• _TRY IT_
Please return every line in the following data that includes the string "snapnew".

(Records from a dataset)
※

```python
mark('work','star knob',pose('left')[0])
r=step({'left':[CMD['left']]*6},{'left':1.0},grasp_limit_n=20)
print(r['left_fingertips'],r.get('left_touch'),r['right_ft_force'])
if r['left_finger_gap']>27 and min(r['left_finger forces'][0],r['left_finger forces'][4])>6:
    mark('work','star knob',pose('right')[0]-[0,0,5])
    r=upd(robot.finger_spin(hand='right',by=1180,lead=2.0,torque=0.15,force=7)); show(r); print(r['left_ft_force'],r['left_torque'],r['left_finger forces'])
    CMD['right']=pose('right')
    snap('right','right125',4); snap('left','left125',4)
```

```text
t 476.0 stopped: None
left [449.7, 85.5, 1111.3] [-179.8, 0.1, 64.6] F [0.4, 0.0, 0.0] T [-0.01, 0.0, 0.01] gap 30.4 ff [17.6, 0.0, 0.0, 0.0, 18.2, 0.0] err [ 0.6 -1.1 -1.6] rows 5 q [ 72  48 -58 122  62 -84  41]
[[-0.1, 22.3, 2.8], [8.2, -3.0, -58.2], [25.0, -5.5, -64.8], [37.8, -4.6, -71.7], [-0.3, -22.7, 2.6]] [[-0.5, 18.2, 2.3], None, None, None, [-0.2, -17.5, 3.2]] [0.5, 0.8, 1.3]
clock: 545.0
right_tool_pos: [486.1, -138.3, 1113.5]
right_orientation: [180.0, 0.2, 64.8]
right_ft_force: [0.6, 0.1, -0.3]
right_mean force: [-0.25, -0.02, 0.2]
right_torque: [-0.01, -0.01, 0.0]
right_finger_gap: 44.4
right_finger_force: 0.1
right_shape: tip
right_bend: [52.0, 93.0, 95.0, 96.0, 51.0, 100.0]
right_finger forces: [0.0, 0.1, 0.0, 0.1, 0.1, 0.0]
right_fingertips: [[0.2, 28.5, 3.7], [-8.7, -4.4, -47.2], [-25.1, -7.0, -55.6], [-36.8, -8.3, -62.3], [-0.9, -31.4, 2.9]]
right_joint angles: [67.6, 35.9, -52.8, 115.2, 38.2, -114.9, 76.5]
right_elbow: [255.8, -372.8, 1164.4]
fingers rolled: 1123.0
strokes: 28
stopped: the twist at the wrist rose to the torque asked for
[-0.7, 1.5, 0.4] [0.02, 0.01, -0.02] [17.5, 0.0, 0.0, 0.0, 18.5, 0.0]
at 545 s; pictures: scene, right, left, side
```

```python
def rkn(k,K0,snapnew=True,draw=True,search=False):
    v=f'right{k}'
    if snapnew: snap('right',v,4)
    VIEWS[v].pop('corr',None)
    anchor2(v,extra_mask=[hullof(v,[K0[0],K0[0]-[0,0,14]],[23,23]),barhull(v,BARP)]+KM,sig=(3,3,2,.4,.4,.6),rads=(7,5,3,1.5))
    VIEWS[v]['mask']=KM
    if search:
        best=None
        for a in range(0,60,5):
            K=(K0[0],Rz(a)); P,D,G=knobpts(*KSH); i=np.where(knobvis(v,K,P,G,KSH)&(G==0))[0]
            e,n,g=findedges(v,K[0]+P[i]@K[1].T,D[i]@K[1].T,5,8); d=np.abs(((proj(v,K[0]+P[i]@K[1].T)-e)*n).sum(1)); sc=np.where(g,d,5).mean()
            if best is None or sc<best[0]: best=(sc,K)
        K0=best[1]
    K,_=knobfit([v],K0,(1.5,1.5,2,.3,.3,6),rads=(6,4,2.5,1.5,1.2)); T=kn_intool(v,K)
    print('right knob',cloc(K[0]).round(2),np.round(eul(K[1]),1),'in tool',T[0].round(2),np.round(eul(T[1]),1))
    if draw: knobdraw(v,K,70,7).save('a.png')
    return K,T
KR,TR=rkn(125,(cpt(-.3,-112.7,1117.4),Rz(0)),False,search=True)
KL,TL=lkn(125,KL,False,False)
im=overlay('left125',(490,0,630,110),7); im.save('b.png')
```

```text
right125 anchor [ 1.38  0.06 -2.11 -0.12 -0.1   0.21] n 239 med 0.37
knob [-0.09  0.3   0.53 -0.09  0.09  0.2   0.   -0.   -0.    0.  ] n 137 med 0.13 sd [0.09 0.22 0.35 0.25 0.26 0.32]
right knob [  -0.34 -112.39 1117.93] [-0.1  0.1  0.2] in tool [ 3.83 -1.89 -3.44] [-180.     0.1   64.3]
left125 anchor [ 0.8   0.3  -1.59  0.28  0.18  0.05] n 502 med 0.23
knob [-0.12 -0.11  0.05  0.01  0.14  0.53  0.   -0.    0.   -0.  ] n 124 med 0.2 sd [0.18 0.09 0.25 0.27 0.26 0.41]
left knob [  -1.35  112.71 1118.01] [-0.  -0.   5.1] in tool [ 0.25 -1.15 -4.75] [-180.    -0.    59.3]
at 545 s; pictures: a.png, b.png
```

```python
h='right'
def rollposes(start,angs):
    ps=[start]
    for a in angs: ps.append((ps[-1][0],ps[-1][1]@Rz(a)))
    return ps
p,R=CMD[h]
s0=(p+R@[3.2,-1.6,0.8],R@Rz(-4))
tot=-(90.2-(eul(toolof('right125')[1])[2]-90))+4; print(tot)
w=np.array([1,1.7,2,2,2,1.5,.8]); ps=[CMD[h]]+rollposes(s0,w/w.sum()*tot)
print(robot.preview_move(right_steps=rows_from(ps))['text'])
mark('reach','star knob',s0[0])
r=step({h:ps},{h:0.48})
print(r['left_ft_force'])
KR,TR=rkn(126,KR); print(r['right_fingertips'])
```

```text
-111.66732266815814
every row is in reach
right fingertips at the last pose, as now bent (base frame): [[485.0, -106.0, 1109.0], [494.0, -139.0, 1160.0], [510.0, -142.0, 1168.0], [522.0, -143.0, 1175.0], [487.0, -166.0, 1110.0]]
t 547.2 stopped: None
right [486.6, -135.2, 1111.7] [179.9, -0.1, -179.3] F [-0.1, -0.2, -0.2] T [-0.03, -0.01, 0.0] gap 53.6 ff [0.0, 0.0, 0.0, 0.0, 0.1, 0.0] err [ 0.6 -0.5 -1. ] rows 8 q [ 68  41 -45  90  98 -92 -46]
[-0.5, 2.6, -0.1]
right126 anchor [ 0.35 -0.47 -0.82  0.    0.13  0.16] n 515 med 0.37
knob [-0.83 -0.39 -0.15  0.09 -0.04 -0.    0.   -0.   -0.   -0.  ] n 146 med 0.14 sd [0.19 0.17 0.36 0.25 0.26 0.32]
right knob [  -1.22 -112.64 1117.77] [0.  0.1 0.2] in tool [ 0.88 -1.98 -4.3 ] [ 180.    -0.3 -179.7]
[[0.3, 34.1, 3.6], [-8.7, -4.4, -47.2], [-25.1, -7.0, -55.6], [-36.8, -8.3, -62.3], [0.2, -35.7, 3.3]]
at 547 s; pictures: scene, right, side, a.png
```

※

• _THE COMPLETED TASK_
def rkn(k,K0,snapnew=True,draw=True,search=False):
    if snapnew: snap('right',v,4)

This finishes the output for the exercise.